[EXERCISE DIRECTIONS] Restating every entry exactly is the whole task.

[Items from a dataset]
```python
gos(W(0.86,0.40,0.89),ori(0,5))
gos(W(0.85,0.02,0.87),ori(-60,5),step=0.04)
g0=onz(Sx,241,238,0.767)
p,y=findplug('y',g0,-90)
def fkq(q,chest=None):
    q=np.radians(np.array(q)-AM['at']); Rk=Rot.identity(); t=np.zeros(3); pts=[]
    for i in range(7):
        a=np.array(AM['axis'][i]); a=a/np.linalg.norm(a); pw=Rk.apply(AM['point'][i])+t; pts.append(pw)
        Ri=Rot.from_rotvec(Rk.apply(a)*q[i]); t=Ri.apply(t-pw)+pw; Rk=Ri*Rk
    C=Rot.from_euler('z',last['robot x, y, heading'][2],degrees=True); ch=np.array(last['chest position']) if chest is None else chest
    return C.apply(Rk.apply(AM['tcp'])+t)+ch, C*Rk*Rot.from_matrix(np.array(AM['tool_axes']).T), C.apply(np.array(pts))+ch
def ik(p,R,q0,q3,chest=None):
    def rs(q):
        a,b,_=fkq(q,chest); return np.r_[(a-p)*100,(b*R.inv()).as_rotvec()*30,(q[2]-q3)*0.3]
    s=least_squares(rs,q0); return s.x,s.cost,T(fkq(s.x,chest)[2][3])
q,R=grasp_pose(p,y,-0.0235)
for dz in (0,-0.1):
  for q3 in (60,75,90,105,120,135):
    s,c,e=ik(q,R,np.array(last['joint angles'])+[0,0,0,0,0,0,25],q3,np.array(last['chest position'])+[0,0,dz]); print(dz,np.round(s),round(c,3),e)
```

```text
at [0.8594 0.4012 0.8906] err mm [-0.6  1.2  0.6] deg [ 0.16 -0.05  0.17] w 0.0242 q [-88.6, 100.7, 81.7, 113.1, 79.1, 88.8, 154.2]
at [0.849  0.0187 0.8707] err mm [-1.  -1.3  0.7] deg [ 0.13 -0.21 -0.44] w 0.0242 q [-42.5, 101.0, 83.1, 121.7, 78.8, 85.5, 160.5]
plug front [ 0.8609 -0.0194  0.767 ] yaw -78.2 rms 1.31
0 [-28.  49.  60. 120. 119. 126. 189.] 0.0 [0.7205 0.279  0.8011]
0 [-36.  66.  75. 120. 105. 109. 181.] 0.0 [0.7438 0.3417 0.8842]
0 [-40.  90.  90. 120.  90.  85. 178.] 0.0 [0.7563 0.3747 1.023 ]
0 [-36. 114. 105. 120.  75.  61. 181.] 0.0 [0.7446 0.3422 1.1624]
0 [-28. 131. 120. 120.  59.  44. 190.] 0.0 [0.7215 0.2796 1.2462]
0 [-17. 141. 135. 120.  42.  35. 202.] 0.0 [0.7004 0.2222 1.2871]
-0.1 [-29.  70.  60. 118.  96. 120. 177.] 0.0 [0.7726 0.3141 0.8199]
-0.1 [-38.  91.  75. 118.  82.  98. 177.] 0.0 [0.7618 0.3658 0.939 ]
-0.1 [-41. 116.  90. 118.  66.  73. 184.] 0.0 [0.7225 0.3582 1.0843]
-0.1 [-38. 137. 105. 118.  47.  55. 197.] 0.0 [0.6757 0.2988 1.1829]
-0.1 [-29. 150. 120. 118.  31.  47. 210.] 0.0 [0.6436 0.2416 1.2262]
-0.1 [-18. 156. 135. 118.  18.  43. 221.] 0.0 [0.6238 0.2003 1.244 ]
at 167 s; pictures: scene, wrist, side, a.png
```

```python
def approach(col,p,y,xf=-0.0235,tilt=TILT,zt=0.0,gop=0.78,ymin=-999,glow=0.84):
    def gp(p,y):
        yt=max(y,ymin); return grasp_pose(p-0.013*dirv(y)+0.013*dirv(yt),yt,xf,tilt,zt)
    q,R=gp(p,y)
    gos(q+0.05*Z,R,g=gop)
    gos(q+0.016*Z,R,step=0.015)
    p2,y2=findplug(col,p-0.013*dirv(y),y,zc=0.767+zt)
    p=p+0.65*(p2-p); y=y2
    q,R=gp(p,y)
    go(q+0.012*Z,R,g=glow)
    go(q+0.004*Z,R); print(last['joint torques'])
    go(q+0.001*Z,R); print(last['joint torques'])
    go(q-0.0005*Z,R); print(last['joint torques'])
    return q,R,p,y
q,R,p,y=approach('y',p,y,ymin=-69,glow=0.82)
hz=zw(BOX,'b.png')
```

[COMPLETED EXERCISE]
```python
gos(W(0.86,0.40,0.89),ori(0,5))
gos(W(0.85,0.02,0.87),ori(-60,5),step=0.04)
g0=onz(Sx,241,238,0.767)
p,y=findplug('y',g0,-90)
def fkq(q,chest=None):
    q=np.radians(np.array(q)-AM['at']); Rk=Rot.identity(); t=np.zeros(3); pts=[]
    for i in range(7):
        a=np.array(AM['axis'][i]); a=a/np.linalg.norm(a); pw=Rk.apply(AM['point'][i])+t; pts.append(pw)
        Ri=Rot.from_rotvec(Rk.apply(a)*q[i]); t=Ri.apply(t-pw)+pw; Rk=Ri*Rk
    C=Rot.from_euler('z',last['robot x, y, heading'][2],degrees=True); ch=np.array(last['chest position']) if chest is None else chest
    return C.apply(Rk.apply(AM['tcp'])+t)+ch, C*Rk*Rot.from_matrix(np.array(AM['tool_axes']).T), C.apply(np.array(pts))+ch
def ik(p,R,q0,q3,chest=None):
    def rs(q):
        a,b,_=fkq(q,chest); return np.r_[(a-p)*100,(b*R.inv()).as_rotvec()*30,(q[2]-q3)*0.3]
    s=least_squares(rs,q0); return s.x,s.cost,T(fkq(s.x,chest)[2][3])
q,R=grasp_pose(p,y,-0.0235)
for dz in (0,-0.1):
  for q3 in (60,75,90,105,120,135):
    s,c,e=ik(q,R,np.array(last['joint angles'])+[0,0,0,0,0,0,25],q3,np.array(last['chest position'])+[0,0,dz]); print(dz,np.round(s),round(c,3),e)
```

```text
at [0.8594 0.4012 0.8906] err mm [-0.6  1.2  0.6] deg [ 0.16 -0.05  0.17] w 0.0242 q [-88.6, 100.7, 81.7, 113.1, 79.1, 88.8, 154.2]
at [0.849  0.0187 0.8707] err mm [-1.  -1.3  0.7] deg [ 0.13 -0.21 -0.44] w 0.0242 q [-42.5, 101.0, 83.1, 121.7, 78.8, 85.5, 160.5]
plug front [ 0.8609 -0.0194  0.767 ] yaw -78.2 rms 1.31
0 [-28.  49.  60. 120. 119. 126. 189.] 0.0 [0.7205 0.279  0.8011]
0 [-36.  66.  75. 120. 105. 109. 181.] 0.0 [0.7438 0.3417 0.8842]
0 [-40.  90.  90. 120.  90.  85. 178.] 0.0 [0.7563 0.3747 1.023 ]
0 [-36. 114. 105. 120.  75.  61. 181.] 0.0 [0.7446 0.3422 1.1624]
0 [-28. 131. 120. 120.  59.  44. 190.] 0.0 [0.7215 0.2796 1.2462]
0 [-17. 141. 135. 120.  42.  35. 202.] 0.0 [0.7004 0.2222 1.2871]
-0.1 [-29.  70.  60. 118.  96. 120. 177.] 0.0 [0.7726 0.3141 0.8199]
-0.1 [-38.  91.  75. 118.  82.  98. 177.] 0.0 [0.7618 0.3658 0.939 ]
-0.1 [-41. 116.  90. 118.  66.  73. 184.] 0.0 [0.7225 0.3582 1.0843]
-0.1 [-38. 137. 105. 118.  47.  55. 197.] 0.0 [0.6757 0.2988 1.1829]
-0.1 [-29. 150. 120. 118.  31.  47. 210.] 0.0 [0.6436 0.2416 1.2262]
-0.1 [-18. 156. 135. 118.  18.  43. 221.] 0.0 [0.6238 0.2003 1.244 ]
at 167 s; pictures: scene, wrist, side, a.png
```

```python
def approach(col,p,y,xf=-0.0235,tilt=TILT,zt=0.0,gop=0.78,ymin=-999,glow=0.84):
    def gp(p,y):
        yt=max(y,ymin); return grasp_pose(p-0.013*dirv(y)+0.013*dirv(yt),yt,xf,tilt,zt)
    q,R=gp(p,y)
    gos(q+0.05*Z,R,g=gop)
    gos(q+0.016*Z,R,step=0.015)
    p2,y2=findplug(col,p-0.013*dirv(y),y,zc=0.767+zt)
    p=p+0.65*(p2-p); y=y2
    q,R=gp(p,y)
    go(q+0.012*Z,R,g=glow)
    go(q+0.004*Z,R); print(last['joint torques'])
    go(q+0.001*Z,R); print(last['joint torques'])
    go(q-0.0005*Z,R); print(last['joint torques'])
    return q,R,p,y
q,R,p,y=approach('y',p,y,ymin=-69,glow=0.82)
hz=zw(BOX,'b.png')
```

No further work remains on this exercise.